Olvidar. (El blog de Sara, XVII)

La puerta que se cerró en la pensión no volvió a abrirse más. Él no volvió por el supermercado, no volvió a esperarme calle arriba, calle abajo. No volvió. Yo sí lo busqué con los ojos de aquella noche, calle abajo, calle arriba. Me alegré por él. Hubiera sufrido demasiado junto a una mujer llena de cicatrices recientes. Por mí no fui capaz de alegrarme, adiviné la renuncia de algo único, inocente, precioso. Algo que podría haberme salvado de mi isla de dolor. Lancé la botella al mar cual naufrago angustiado y no quise salir de la cueva y subir a la lancha.
En la tienda se repetía la misma secuencia una y otra vez, como si fuésemos figurantes de una película mala; el director no daba por buena ni una sola de las tomas. Ni una. Mª. Isabel se crecía escena tras escena mientras Cecilia se empequeñecía con cada golpe de claqueta. Lástima que no estuviese por allí Bogart y no quedase, ni siquiera, París. O la bellísima Audrey, para recordarnos que en Tiffany’s no puede pasar nada malo. Claro que no vendíamos diamantes: nos lo recordaba a cada instante Mª. Isabel, los ojos rojos, la boca fruncida como hilván, la vena palpitante, las palabras hirientes dirigidas a Cecilia; qué haces ahí parada como un monigote, vaya pinta tienes, has visto qué facha, pareces idiota. Tampoco entonces salí en su defensa. Desarrollé un instinto especial para no escuchar más de lo necesario, para no ver más de lo imprescindible, para que no me afectara. Lo que ocurre es que es tan difícil desconectar. Desenchufar la cámara y que el piloto rojo se apague. Parece que lo logras, imperturbable, el gesto serio, la mirada más allá de las estanterías, fija en el horizonte, tal vez en la línea de la costa donde se escapó una mujer, quizás la que abandonó la bata bicolor vieja para huir a un mar escarlata. Pero no. Después de tantos años recuerdo mi silencio obstinado, los gritos machacones de Mª. Isabel, la mirada baja de Cecilia y la complicidad de Luisa y Tere, imágenes fijas de cine en blanco y negro. Y han pasado más de veinte años.
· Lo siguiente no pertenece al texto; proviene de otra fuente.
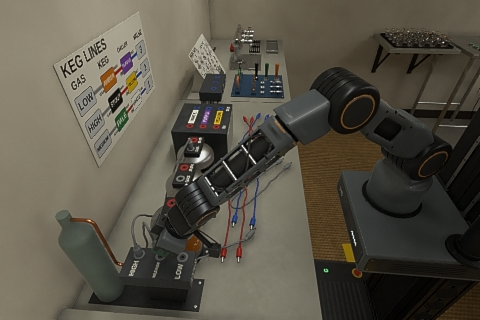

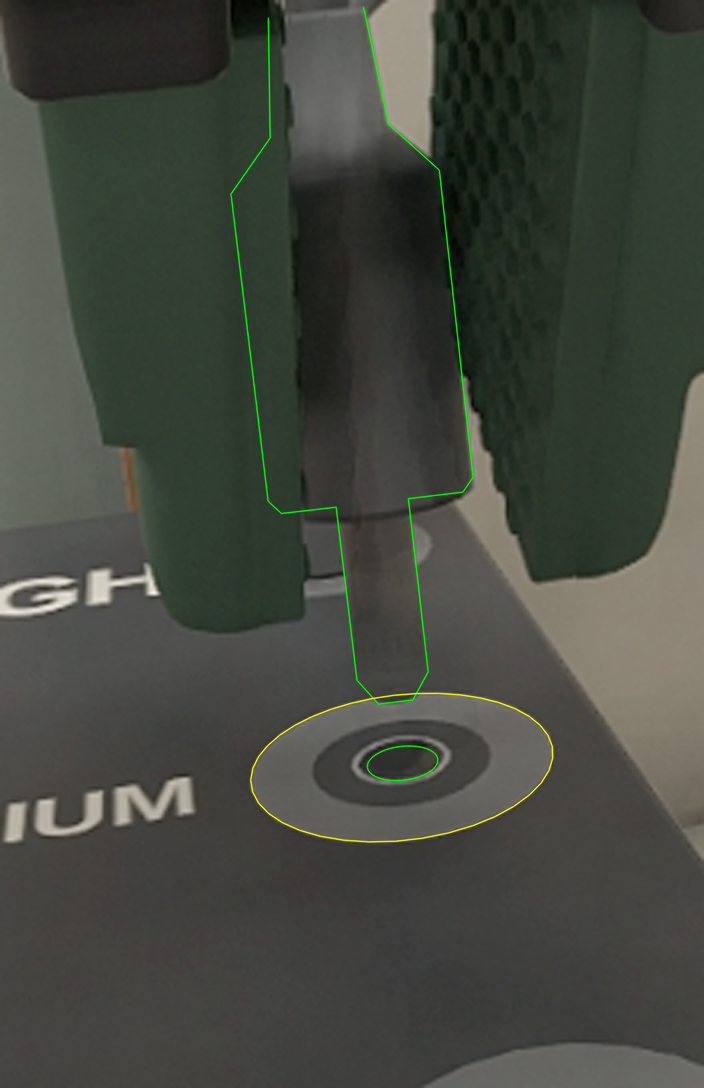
Tanto tiempo, que de aquella mujer airada ya no queda nada, excepto los minutos doloridos que se empeñan en regresar y aquel comportamiento extraño que es tan ajeno a mí que me perturba. Porque nunca después he podido quedarme callada ante una injusticia. Será porque enmudecí demasiado y no lo he superado todavía.
Creía tener el monopolio del sufrimiento y me equivoqué, no podía ser de otra manera. Ahora Cecilia es una mujer de ojos vivarachos que habla mucho y escruta los rostros de los demás buscando aprobación. Qué daría yo por saber que consiguió recuperar la estima hacia si misma, que descartó los insultos y la rabia, que cayó en la cuenta que ella no tenía la culpa, no. Que era una niña y que Mª. Isabel se sobrepasó. Y que yo no la ayudé, no estaba allí, mi mirada fija en otros océanos apesadumbrados, lejos, muy lejos y, sin embargo, cerca, tan cerca, que no consigo olvidar.

Comentarios

Sirena Varada ha dicho que…
Qué dura es Sara con ella misma... qué crueles los arrepentimientos, fantasmas que se vuelven contra uno.

(Disculpa que haga tantos comentarios, como quien escribe a pie de página, pero es que me encanta subrayar y escribir notas en los libros que me gustan)
María Antonia Moreno ha dicho que…
Me encanta que lo hagas. Muchas, muchas gracias.